I wasn’t really worried that what she thought about me would affect what Brendan thought about me. Was I? We were best friends. I didn’t think anything could ever change that.
“Let’s move on to the writtens,” Brendan continued. “I liked your work at the boards, and I know that’s the part of the competitions that gets filmed and everyone cheers for, but the writtens haul in more points than anything. Okay?”
After a fast bathroom and water break, we each took separate desks, plunked down in the attached chairs, and began scribbling when Brendan started the timer.
“Look, Brittany, do you want to get into Columbia or not?” Brendan said, when the girls started whining. I smiled as I ducked my head. He could pull out the authority when he really had to. I hoped it was the competition with me had made him feistier, and not Sofia’s general stupidity.
Damn. I really hadn’t realized just how much I hated that girl until Mathletes.
We all bent our heads over the fifteen written questions. The point for these wasn’t to show work, but just to see who could complete it with all the right answers the fastest. Brendan slapped his down first, then, as I was walking up to Brendan’s desk to put mine down, Sofia slapped hers down in front of me.
I guess I’d been operating under the assumption that she didn’t really know what she was doing, even though I knew she’d been on the team at her old school.
I guess I’d been assuming wrong.
Brendan raised his eyebrows at her, a smile playing at the corners of his mouth. He bobbed his head as he ran his finger down the sheet of paper, then looked up at Sofia. “Perfect,” he said.
She beamed, then squealed a little. It made me want to rip her throat out.
“Well, I think we have a contender for first chair here, team.” Brendan called down to everyone else in the chairs. The girls shrugged and went back to their test. They didn’t care what position they were, as long as they could stick this whole delightful experience on their resumes. The three boys wore expressions that ranged from “I can’t believe a girl is beating me” to “raging hard-on.” I guess a girl as hot as Sofia knowing her way around a math test was like a geek fantasy.

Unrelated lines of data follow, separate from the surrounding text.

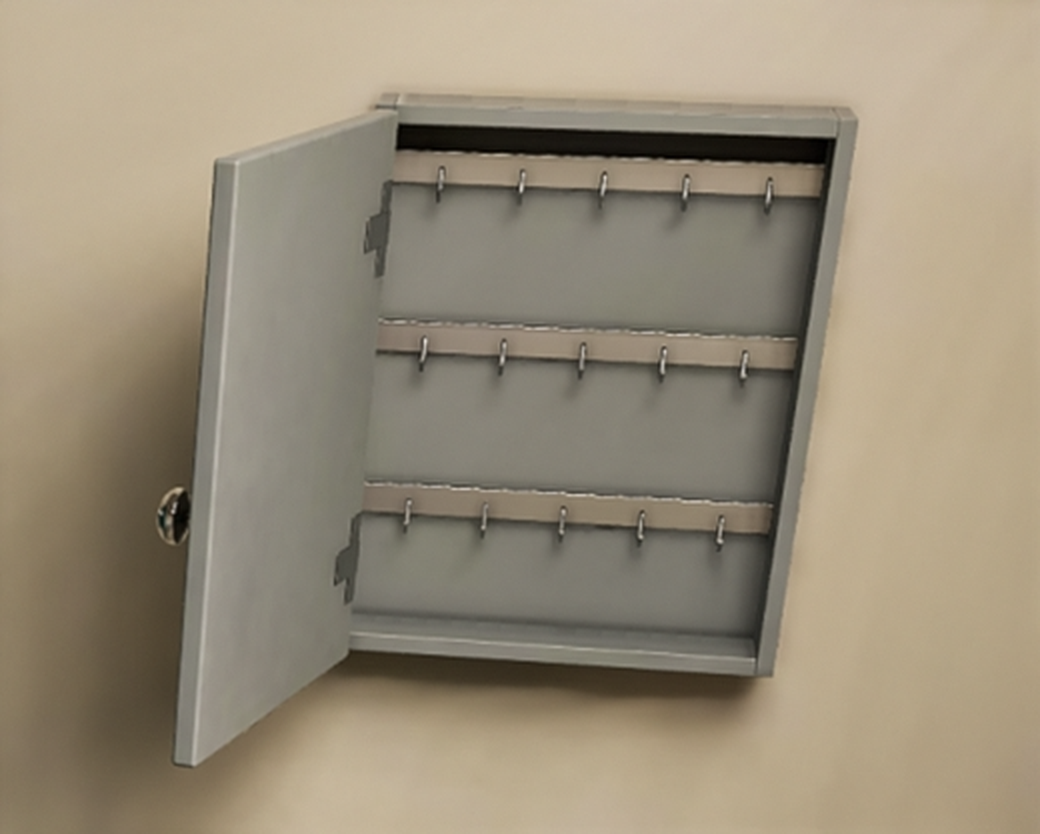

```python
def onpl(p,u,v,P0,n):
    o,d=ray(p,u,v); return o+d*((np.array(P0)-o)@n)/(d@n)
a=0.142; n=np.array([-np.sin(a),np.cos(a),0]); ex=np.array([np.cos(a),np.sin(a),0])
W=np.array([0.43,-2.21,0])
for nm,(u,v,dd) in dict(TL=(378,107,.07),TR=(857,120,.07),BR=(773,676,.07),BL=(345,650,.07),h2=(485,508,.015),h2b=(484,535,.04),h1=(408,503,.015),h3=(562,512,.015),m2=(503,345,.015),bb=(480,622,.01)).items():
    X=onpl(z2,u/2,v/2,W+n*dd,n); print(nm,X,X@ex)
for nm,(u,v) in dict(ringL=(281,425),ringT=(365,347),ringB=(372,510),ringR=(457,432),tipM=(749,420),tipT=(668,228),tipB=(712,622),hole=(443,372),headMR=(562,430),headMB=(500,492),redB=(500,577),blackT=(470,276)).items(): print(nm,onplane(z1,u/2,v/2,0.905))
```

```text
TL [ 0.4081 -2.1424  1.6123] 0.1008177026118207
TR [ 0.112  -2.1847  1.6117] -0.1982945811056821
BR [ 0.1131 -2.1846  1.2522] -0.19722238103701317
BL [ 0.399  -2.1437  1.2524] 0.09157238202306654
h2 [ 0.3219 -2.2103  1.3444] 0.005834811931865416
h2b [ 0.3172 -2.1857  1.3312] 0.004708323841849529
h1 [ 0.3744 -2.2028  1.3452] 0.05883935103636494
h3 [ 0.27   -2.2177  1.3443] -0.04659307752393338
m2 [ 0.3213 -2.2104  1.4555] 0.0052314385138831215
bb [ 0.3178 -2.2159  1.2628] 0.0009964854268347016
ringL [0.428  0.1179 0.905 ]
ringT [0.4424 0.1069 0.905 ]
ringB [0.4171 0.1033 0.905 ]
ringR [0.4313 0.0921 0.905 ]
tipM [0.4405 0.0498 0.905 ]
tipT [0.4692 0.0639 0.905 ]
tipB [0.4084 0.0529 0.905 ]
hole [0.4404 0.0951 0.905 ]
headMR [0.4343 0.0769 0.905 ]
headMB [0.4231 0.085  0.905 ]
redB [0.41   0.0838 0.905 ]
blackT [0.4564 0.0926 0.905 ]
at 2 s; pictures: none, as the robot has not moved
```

I guessed right, because for a split second, Brendan was looking at her the same way. Freaking fabulous.
As much as I wanted him to be mine, he never had been, and I’d never tried to change that. Still, I knew that no matter how hard I tried to swallow that damn lump in my throat, I couldn’t hold back the tears burning at the corners of my eyes.
“I’m just gonna…use the restroom. Again. We’re almost done, right? I’ll meet you in the parking lot,” I mumbled as I stooped down, picked up my bag, and started heading up the carpeted aisle to the back doors.
I knew I was dragging my tennis shoes along the ground. I stared down at the laces, focusing on the crisscross pattern, trying to make myself concentrate on anything other than the weird aching in my chest. I knew I was pouting. I didn’t care.
Something small and glinting silver skittered away from across the red carpeted aisle and under a seat. I knew from the color that it wasn’t a mouse, thank goodness, or I would have seriously lost it. I hesitated for another second, but kept walking. And it happened again. The white rubber of my shoe’s toe box hit another silvery something. I raised my eyes to the sloped red-velvet carpeted aisle and saw the whole thing dotted with silver. I bent down and picked one up, squinting at it in the dimmed lights, already turned down by the janitors.
They were chocolate Hershey’s kisses. I looked at the other kids, packing up their stuff and passing their papers forward to Brendan. “Did one of you losers do this?” I tried to keep my tone playful but I was really kind of freaked out. This was the weirdest thing I’d seen at Mansfield Prep in a long time. Ever, actually.
But at least it stopped the tears. The weirdness of Brendan and me and Brendan and Sofia and what was right or wrong, normal or weird, up or down was momentarily erased by an auditorium aisle full of artfully arranged chocolate spaced a foot apart in a repeating diamond pattern.
Stepping around the chocolate, I walked all the way up the aisle and out the auditorium door. I followed the trail, continuing through the breadth of the hallway, past the band and choir rooms, woodshop, and all the downstairs classrooms. The pattern of silver dots continued up one stairwell around the turn, and down the wide first-floor hallway.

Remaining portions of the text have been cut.